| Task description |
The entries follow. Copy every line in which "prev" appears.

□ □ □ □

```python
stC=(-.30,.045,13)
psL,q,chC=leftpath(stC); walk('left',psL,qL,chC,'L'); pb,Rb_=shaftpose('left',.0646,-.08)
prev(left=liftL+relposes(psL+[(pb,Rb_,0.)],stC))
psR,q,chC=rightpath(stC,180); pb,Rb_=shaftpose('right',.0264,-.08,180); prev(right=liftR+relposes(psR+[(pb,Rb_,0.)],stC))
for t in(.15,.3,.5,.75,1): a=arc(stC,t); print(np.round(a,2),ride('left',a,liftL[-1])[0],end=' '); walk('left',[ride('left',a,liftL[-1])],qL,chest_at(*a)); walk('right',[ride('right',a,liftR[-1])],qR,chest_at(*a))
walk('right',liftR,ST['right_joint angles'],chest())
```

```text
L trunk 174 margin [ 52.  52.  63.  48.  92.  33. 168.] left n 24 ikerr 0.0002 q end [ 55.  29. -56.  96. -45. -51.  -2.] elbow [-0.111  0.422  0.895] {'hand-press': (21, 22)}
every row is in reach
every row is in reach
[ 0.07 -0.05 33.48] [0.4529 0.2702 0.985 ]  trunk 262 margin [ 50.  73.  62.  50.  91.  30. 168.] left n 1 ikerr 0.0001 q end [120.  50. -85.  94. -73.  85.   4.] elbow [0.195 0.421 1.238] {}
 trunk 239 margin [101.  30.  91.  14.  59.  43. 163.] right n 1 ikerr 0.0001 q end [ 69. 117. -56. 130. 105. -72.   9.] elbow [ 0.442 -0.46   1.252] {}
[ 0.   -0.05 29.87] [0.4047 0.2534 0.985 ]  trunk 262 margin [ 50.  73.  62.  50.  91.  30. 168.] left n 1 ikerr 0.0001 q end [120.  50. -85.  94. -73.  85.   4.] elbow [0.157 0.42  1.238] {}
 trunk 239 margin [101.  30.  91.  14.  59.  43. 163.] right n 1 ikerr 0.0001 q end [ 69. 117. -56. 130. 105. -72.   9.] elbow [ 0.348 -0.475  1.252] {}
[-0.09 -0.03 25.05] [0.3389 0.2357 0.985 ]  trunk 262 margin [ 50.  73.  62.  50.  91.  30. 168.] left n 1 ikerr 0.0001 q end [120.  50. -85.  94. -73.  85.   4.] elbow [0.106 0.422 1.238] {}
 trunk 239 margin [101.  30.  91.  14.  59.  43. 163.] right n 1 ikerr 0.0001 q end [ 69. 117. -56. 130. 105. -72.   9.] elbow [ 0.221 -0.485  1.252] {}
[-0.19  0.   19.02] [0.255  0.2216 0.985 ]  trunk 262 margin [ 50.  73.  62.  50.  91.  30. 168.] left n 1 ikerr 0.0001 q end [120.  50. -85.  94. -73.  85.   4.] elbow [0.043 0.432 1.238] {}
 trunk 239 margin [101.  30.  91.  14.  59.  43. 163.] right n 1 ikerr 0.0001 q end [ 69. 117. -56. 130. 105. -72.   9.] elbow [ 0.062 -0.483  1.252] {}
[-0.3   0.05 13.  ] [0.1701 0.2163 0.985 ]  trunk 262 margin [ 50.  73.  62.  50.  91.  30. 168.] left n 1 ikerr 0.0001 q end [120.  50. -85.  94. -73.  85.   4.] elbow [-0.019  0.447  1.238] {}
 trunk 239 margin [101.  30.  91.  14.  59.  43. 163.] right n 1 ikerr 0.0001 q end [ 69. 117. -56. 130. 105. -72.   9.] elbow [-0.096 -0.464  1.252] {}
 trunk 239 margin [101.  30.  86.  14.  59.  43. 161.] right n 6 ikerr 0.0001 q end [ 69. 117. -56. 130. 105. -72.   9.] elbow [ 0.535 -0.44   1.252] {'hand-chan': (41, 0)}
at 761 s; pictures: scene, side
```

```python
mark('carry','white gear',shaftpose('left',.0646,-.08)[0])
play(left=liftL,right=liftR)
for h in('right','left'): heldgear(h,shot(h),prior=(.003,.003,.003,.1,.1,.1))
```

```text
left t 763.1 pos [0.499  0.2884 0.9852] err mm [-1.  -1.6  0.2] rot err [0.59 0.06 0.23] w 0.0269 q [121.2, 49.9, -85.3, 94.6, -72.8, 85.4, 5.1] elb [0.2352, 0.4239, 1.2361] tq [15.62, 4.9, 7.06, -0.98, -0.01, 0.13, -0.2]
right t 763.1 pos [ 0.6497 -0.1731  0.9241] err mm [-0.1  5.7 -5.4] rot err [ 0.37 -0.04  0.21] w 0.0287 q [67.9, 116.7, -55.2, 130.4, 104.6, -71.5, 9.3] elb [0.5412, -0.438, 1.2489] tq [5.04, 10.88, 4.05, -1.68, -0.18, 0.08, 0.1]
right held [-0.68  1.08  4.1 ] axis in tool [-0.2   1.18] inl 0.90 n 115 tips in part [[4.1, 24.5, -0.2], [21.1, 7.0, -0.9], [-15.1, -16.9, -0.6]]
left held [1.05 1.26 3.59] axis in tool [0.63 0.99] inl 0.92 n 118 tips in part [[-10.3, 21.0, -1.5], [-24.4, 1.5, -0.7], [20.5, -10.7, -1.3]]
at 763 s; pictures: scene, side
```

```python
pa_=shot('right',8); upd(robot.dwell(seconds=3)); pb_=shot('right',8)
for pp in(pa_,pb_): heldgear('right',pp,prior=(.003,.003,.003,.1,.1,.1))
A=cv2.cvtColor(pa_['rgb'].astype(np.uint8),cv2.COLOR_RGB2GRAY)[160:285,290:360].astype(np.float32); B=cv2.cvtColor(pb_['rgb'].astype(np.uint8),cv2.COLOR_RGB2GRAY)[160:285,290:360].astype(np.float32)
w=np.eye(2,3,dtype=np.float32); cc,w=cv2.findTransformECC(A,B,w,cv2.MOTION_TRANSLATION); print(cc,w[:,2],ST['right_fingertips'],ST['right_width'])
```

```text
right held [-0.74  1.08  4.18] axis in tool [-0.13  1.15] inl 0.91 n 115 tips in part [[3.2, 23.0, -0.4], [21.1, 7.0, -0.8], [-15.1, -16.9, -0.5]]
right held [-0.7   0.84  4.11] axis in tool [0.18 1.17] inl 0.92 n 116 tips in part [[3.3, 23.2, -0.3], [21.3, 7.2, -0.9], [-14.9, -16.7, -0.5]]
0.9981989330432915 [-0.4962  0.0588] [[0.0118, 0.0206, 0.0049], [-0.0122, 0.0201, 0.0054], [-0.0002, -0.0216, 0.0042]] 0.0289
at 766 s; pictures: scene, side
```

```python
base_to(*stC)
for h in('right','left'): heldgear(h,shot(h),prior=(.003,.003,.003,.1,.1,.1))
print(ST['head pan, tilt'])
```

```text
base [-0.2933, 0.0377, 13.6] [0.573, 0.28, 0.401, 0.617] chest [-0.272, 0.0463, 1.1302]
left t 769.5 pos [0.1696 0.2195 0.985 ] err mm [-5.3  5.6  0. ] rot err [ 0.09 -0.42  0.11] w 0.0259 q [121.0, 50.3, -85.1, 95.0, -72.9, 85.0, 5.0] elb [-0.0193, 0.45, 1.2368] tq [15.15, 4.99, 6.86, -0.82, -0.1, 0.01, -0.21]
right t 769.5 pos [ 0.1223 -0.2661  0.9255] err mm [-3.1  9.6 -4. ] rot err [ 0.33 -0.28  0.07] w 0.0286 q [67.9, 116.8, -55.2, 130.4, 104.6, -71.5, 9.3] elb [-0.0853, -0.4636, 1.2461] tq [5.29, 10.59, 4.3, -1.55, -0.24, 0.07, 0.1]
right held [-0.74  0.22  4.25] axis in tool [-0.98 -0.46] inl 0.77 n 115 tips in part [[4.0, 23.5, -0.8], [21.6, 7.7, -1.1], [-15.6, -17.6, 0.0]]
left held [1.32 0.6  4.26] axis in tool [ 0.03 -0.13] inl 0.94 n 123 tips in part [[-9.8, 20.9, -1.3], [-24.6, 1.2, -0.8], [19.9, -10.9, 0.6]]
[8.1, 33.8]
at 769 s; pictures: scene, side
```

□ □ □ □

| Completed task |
prev(left=liftL+relposes(psL+[(pb,Rb_,0.)],stC))
psR,q,chC=rightpath(stC,180); pb,Rb_=shaftpose('right',.0264,-.08,180); prev(right=liftR+relposes(psR+[(pb,Rb_,0.)],stC))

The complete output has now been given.